The report, others preceding and following it, found Iran in full compliance with its JCPOA obligations, stating:
“Iran is implementing its nuclear-related commitments under the Joint Comprehensive Plan of Action.”
That status has not changed to this day. The Arms Control Association affirmed Iran’s compliance with Nuclear Non-Proliferation Treaty (NPT) and JCPOA provisions.
Based on Iran’s fulfillment of its NPT and JCPOA obligations, no justification exists for imposing nuclear related sanctions on the country — by the Security Council, the only body authorized to impose them, not individual nations on their own.
Unilaterally imposed US sanctions on Iran and other nations constitute economic terrorism. They breach UN Charter Article 41, stating:
The Security Council is empowered to decide what actions may be used to enforce international law — including “complete or partial interruption of economic relations and severance of diplomatic relations,” other than use of military force.

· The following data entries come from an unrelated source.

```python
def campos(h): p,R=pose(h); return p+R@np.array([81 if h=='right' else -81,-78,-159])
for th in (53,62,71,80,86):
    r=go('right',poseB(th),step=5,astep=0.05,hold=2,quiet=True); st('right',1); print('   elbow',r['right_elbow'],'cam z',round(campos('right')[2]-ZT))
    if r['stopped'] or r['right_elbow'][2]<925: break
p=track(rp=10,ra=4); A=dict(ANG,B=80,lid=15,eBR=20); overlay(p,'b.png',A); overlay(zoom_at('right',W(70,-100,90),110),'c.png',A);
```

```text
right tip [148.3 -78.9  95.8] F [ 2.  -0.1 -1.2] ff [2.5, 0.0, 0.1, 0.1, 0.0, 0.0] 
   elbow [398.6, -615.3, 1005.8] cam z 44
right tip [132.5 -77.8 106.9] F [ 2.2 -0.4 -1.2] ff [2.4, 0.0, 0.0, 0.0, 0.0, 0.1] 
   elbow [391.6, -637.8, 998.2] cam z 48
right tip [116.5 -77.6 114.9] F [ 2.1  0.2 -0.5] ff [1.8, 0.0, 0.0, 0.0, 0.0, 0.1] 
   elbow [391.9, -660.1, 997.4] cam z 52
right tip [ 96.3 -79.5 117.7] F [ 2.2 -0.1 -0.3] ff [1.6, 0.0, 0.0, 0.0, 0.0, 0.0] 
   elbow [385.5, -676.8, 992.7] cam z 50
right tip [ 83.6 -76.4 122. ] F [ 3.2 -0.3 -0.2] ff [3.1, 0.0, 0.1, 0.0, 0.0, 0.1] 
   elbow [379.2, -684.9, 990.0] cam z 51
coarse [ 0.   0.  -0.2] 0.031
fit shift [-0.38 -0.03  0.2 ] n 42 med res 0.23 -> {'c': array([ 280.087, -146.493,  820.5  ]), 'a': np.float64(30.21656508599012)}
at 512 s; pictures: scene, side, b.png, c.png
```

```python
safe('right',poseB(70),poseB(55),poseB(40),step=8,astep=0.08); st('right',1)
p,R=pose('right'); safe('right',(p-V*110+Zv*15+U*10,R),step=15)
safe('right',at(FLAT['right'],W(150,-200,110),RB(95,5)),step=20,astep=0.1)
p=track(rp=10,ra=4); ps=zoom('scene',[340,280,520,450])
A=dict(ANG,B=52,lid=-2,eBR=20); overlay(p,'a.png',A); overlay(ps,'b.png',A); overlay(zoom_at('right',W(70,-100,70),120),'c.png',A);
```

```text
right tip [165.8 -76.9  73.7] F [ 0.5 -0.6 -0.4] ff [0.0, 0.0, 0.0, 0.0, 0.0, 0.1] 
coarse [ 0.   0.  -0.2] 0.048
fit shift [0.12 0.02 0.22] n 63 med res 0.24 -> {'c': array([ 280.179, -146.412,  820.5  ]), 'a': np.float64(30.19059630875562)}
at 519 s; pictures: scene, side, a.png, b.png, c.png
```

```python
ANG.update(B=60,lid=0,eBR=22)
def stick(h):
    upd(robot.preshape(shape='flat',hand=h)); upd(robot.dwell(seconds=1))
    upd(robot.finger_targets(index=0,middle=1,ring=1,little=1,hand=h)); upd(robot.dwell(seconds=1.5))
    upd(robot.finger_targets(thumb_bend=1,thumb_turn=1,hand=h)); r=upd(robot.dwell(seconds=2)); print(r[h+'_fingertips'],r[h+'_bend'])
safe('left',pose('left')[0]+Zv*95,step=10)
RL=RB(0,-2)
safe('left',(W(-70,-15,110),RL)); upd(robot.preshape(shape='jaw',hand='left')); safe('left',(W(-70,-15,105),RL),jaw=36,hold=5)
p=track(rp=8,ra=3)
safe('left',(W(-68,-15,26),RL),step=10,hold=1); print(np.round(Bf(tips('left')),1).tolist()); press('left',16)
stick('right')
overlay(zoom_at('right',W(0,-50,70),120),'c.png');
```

When Article 41 steps don’t work, Article 42 authorizes Security Council members to “take such action by air, sea, or land forces as may be necessary to maintain or restore international peace and security” — by use of “demonstrations, blockade,” or military intervention.
The Security Council alone may authorize going this far — not presidents, prime ministers, lawmakers, or judicial bodies of member states.